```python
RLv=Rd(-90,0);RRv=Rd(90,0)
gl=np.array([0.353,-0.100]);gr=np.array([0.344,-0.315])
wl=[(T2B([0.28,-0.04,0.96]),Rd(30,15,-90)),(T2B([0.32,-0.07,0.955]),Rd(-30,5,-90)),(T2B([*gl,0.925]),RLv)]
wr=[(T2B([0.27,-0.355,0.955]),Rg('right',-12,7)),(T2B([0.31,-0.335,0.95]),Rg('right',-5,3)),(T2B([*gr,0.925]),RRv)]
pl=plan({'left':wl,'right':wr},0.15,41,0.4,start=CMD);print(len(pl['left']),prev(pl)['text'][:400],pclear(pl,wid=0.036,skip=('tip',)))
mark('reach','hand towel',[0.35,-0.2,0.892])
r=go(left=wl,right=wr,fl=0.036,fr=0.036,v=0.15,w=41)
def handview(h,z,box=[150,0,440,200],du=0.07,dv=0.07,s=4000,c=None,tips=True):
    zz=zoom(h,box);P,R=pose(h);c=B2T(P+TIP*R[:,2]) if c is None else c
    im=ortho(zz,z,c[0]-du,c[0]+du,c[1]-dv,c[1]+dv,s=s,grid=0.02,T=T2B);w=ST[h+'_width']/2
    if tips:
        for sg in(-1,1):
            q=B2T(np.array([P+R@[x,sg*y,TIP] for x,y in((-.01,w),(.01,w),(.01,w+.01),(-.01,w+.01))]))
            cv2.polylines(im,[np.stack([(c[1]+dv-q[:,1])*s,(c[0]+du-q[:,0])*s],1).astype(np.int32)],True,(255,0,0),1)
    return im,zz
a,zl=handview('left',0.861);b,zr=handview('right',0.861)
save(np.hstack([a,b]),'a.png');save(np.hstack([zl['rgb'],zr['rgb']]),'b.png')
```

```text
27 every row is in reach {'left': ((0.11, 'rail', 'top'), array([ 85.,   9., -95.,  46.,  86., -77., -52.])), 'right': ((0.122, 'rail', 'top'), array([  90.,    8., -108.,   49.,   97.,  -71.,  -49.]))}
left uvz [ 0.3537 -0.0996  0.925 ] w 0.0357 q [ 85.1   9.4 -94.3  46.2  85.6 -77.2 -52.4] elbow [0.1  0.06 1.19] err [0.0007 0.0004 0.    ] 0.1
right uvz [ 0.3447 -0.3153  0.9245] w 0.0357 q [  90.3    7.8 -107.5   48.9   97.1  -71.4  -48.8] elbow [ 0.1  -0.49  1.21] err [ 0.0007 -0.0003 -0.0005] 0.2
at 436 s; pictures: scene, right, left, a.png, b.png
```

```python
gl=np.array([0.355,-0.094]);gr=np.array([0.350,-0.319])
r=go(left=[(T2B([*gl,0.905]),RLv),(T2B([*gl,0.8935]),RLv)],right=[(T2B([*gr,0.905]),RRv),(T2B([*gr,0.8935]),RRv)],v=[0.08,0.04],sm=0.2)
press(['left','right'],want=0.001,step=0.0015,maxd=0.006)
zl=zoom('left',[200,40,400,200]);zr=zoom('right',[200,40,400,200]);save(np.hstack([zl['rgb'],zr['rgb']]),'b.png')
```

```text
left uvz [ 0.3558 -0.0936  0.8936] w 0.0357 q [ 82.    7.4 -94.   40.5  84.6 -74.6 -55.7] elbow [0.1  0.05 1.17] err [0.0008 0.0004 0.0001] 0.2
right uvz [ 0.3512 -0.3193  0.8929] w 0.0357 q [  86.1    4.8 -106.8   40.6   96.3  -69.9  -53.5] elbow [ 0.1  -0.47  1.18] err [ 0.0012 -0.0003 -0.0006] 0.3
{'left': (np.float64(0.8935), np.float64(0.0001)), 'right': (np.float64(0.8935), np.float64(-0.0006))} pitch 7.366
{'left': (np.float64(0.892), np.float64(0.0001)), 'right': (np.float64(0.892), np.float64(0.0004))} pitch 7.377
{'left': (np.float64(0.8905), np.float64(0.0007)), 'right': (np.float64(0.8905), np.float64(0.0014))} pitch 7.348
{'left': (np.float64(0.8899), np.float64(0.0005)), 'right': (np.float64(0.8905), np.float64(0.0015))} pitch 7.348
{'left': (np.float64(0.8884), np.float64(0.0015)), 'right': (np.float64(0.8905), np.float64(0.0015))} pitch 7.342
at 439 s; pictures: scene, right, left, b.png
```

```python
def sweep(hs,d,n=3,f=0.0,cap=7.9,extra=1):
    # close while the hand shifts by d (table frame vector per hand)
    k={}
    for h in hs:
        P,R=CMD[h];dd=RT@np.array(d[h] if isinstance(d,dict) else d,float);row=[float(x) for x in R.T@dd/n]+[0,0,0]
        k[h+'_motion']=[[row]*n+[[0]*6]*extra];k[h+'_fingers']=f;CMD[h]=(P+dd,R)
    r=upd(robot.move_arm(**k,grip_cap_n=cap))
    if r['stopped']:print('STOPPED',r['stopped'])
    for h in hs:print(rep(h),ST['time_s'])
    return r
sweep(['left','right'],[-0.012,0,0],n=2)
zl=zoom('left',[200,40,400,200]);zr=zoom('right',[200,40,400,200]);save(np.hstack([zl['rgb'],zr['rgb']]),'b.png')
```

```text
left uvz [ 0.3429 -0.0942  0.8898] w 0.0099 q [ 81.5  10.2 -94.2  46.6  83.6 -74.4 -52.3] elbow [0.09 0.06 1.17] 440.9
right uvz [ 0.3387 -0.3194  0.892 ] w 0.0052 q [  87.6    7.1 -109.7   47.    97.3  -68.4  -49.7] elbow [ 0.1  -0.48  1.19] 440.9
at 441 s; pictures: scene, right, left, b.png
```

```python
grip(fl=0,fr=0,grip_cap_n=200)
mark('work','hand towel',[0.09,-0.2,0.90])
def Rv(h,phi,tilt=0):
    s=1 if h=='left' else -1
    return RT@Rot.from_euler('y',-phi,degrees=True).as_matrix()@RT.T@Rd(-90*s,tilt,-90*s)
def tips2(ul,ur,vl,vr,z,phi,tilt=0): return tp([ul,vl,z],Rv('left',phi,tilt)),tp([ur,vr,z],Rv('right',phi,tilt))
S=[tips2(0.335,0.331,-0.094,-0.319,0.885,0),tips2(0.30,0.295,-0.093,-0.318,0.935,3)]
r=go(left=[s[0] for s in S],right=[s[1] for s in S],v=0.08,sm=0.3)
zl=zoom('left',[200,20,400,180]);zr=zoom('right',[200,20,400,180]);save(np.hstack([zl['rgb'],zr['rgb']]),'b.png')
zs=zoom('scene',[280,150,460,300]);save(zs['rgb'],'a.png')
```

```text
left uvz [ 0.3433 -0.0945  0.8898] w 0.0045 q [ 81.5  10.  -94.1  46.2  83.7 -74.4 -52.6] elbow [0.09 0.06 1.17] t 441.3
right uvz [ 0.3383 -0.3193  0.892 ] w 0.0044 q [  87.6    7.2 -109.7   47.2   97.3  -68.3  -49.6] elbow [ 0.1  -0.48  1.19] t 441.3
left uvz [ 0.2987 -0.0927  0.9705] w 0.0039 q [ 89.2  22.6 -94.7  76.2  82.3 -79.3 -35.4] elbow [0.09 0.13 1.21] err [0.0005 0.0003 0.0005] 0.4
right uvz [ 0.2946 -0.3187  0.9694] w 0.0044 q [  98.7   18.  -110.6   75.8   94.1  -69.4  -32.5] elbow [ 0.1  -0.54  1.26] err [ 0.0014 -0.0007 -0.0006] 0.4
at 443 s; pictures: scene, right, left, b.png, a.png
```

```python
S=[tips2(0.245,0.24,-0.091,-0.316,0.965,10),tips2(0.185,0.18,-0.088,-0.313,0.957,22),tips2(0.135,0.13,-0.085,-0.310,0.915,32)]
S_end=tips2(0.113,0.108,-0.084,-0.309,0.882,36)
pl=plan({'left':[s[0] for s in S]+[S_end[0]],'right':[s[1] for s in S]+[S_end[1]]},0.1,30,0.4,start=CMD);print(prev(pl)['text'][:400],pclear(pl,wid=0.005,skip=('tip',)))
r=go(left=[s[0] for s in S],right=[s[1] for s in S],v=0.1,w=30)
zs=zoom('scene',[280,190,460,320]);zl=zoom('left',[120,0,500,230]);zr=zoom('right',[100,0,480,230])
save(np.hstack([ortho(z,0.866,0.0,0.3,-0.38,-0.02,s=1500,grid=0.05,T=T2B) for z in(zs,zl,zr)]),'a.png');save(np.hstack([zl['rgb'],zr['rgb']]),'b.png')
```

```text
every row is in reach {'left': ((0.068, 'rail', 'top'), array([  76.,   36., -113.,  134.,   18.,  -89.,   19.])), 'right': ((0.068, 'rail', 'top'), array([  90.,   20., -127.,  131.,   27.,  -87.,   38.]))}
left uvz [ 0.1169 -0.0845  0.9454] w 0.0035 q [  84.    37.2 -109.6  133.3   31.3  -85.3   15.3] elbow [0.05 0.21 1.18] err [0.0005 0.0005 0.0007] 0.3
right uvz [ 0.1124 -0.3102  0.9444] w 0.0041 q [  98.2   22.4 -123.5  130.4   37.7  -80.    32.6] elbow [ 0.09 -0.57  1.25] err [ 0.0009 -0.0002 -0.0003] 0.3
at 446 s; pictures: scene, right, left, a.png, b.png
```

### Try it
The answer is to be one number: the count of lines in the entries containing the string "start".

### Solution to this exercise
2